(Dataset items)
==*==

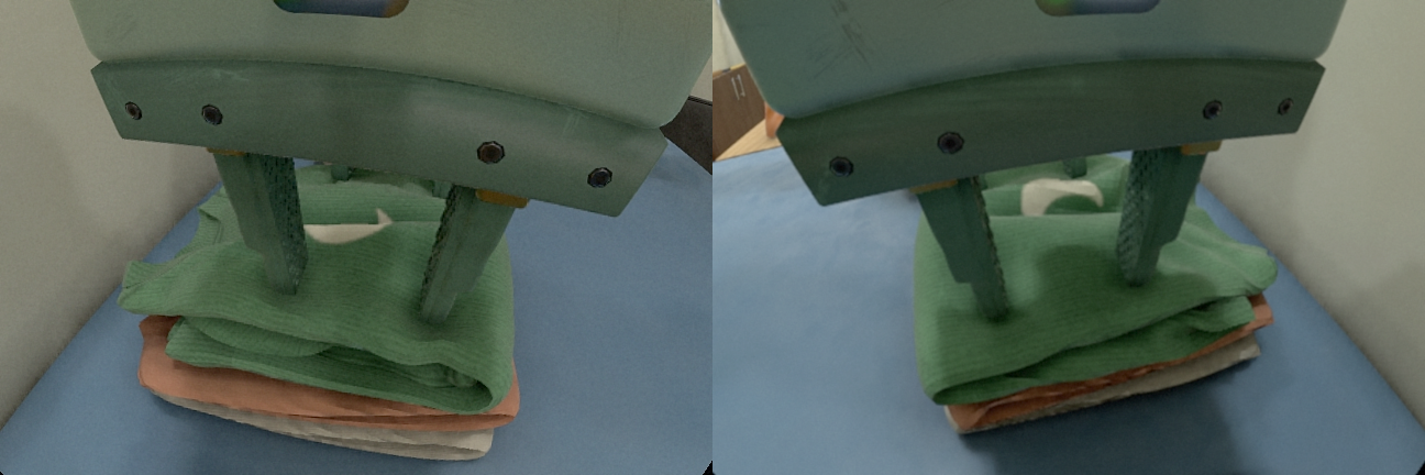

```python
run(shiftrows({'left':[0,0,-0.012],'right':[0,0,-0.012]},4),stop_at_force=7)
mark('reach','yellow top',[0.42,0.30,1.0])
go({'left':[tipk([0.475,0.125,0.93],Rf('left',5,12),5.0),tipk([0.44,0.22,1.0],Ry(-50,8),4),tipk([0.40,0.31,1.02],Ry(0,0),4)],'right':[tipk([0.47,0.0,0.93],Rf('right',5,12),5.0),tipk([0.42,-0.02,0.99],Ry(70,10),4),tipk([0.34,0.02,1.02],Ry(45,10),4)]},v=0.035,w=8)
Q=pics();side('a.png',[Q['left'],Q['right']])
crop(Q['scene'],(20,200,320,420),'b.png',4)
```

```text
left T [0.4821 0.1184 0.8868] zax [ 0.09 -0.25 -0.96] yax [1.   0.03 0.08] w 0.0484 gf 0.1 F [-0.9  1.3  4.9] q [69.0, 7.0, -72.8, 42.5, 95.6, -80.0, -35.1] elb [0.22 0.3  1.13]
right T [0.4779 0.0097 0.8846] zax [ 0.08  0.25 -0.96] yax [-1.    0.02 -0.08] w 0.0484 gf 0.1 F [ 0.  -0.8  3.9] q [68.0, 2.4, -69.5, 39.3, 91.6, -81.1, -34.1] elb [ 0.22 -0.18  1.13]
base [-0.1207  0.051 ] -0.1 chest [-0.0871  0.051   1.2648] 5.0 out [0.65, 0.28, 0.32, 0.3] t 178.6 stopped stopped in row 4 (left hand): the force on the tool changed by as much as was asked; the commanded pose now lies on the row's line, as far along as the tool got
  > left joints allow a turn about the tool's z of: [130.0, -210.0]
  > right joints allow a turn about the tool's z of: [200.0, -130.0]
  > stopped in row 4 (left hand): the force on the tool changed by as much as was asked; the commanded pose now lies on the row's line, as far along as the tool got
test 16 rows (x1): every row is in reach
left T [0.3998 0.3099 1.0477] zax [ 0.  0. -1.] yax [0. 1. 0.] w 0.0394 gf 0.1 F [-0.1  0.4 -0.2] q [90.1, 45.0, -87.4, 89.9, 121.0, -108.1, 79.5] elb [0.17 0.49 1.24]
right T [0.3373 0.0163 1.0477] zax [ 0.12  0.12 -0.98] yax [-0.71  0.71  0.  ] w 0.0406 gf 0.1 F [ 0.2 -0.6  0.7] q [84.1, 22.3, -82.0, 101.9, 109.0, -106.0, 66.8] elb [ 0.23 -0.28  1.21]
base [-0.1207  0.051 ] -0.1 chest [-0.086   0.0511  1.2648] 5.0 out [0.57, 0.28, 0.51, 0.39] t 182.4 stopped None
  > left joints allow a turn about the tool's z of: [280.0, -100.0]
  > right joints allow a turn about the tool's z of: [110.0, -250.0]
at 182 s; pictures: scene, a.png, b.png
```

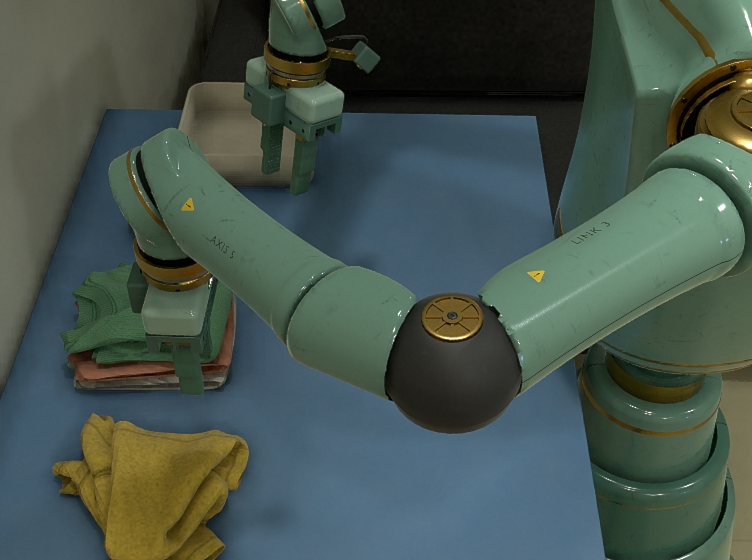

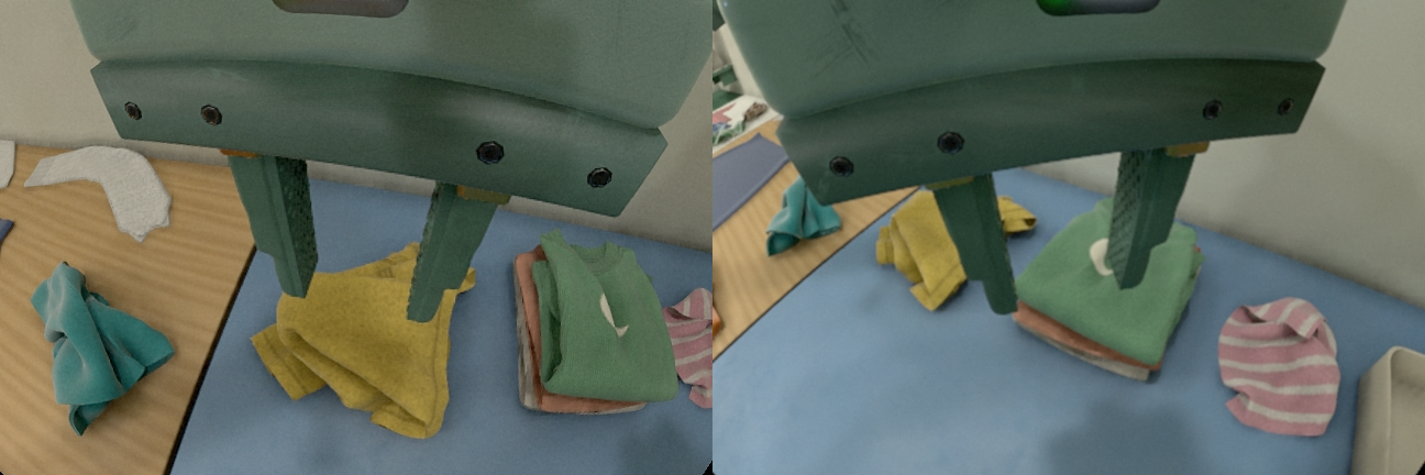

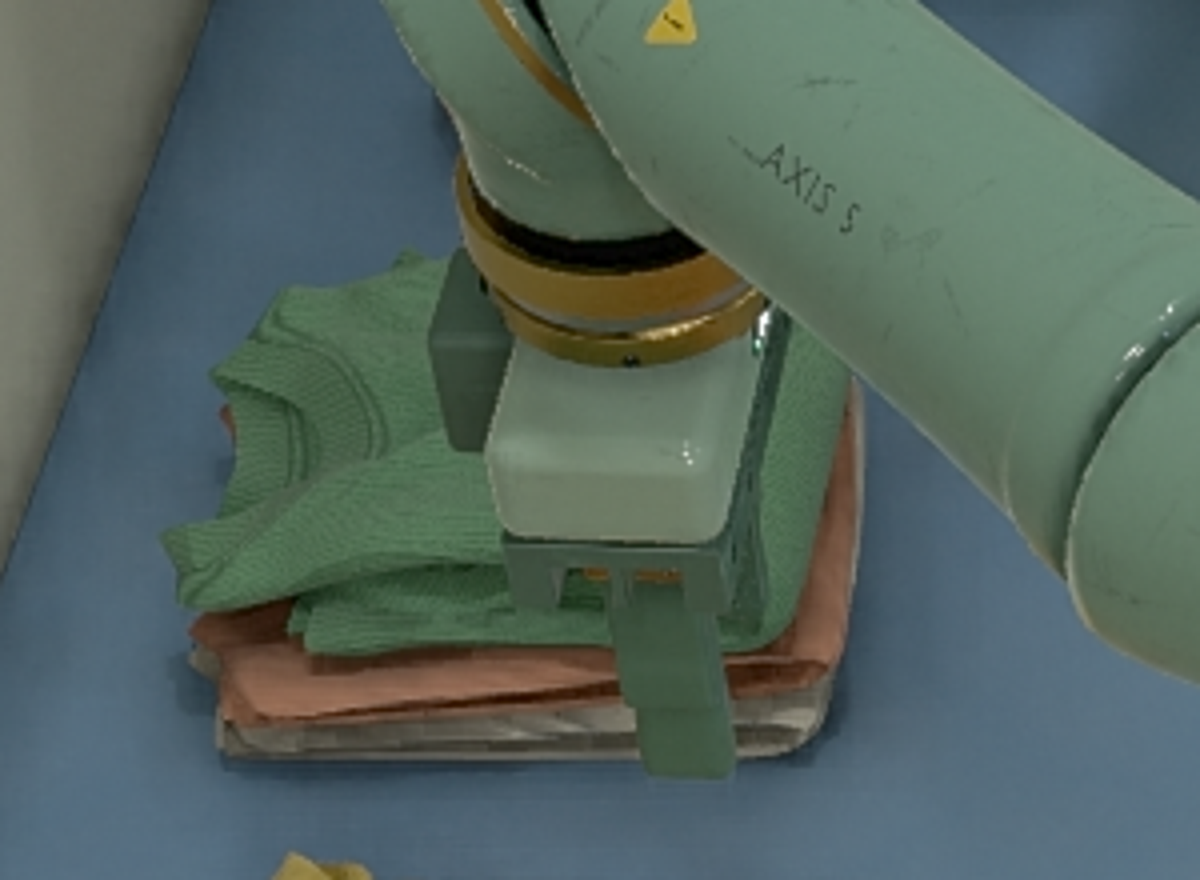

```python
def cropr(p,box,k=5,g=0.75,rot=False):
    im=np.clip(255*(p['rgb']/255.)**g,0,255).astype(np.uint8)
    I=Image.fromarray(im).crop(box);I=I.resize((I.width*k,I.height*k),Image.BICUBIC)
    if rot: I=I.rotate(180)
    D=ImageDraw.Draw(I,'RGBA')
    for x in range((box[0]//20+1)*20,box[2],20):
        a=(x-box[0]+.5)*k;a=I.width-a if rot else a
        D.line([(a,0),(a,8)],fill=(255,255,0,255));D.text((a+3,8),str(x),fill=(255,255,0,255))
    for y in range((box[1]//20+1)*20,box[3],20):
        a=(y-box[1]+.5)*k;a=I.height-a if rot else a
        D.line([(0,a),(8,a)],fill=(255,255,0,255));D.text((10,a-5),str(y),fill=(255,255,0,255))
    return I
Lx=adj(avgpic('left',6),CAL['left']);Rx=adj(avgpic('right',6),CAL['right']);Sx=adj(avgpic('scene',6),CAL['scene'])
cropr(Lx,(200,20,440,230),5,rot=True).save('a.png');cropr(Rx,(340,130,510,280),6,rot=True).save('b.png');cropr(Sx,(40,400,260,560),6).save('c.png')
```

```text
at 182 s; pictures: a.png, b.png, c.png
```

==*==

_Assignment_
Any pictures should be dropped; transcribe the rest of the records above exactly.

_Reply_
```python
run(shiftrows({'left':[0,0,-0.012],'right':[0,0,-0.012]},4),stop_at_force=7)
mark('reach','yellow top',[0.42,0.30,1.0])
go({'left':[tipk([0.475,0.125,0.93],Rf('left',5,12),5.0),tipk([0.44,0.22,1.0],Ry(-50,8),4),tipk([0.40,0.31,1.02],Ry(0,0),4)],'right':[tipk([0.47,0.0,0.93],Rf('right',5,12),5.0),tipk([0.42,-0.02,0.99],Ry(70,10),4),tipk([0.34,0.02,1.02],Ry(45,10),4)]},v=0.035,w=8)
Q=pics();side('a.png',[Q['left'],Q['right']])
crop(Q['scene'],(20,200,320,420),'b.png',4)
```

```text
left T [0.4821 0.1184 0.8868] zax [ 0.09 -0.25 -0.96] yax [1.   0.03 0.08] w 0.0484 gf 0.1 F [-0.9  1.3  4.9] q [69.0, 7.0, -72.8, 42.5, 95.6, -80.0, -35.1] elb [0.22 0.3  1.13]
right T [0.4779 0.0097 0.8846] zax [ 0.08  0.25 -0.96] yax [-1.    0.02 -0.08] w 0.0484 gf 0.1 F [ 0.  -0.8  3.9] q [68.0, 2.4, -69.5, 39.3, 91.6, -81.1, -34.1] elb [ 0.22 -0.18  1.13]
base [-0.1207  0.051 ] -0.1 chest [-0.0871  0.051   1.2648] 5.0 out [0.65, 0.28, 0.32, 0.3] t 178.6 stopped stopped in row 4 (left hand): the force on the tool changed by as much as was asked; the commanded pose now lies on the row's line, as far along as the tool got
  > left joints allow a turn about the tool's z of: [130.0, -210.0]
  > right joints allow a turn about the tool's z of: [200.0, -130.0]
  > stopped in row 4 (left hand): the force on the tool changed by as much as was asked; the commanded pose now lies on the row's line, as far along as the tool got
test 16 rows (x1): every row is in reach
left T [0.3998 0.3099 1.0477] zax [ 0.  0. -1.] yax [0. 1. 0.] w 0.0394 gf 0.1 F [-0.1  0.4 -0.2] q [90.1, 45.0, -87.4, 89.9, 121.0, -108.1, 79.5] elb [0.17 0.49 1.24]
right T [0.3373 0.0163 1.0477] zax [ 0.12  0.12 -0.98] yax [-0.71  0.71  0.  ] w 0.0406 gf 0.1 F [ 0.2 -0.6  0.7] q [84.1, 22.3, -82.0, 101.9, 109.0, -106.0, 66.8] elb [ 0.23 -0.28  1.21]
base [-0.1207  0.051 ] -0.1 chest [-0.086   0.0511  1.2648] 5.0 out [0.57, 0.28, 0.51, 0.39] t 182.4 stopped None
  > left joints allow a turn about the tool's z of: [280.0, -100.0]
  > right joints allow a turn about the tool's z of: [110.0, -250.0]
at 182 s; pictures: scene, a.png, b.png
```




```python
def cropr(p,box,k=5,g=0.75,rot=False):
    im=np.clip(255*(p['rgb']/255.)**g,0,255).astype(np.uint8)
    I=Image.fromarray(im).crop(box);I=I.resize((I.width*k,I.height*k),Image.BICUBIC)
    if rot: I=I.rotate(180)
    D=ImageDraw.Draw(I,'RGBA')
    for x in range((box[0]//20+1)*20,box[2],20):
        a=(x-box[0]+.5)*k;a=I.width-a if rot else a
        D.line([(a,0),(a,8)],fill=(255,255,0,255));D.text((a+3,8),str(x),fill=(255,255,0,255))
    for y in range((box[1]//20+1)*20,box[3],20):
        a=(y-box[1]+.5)*k;a=I.height-a if rot else a
        D.line([(0,a),(8,a)],fill=(255,255,0,255));D.text((10,a-5),str(y),fill=(255,255,0,255))
    return I
Lx=adj(avgpic('left',6),CAL['left']);Rx=adj(avgpic('right',6),CAL['right']);Sx=adj(avgpic('scene',6),CAL['scene'])
cropr(Lx,(200,20,440,230),5,rot=True).save('a.png');cropr(Rx,(340,130,510,280),6,rot=True).save('b.png');cropr(Sx,(40,400,260,560),6).save('c.png')
```

```text
at 182 s; pictures: a.png, b.png, c.png
```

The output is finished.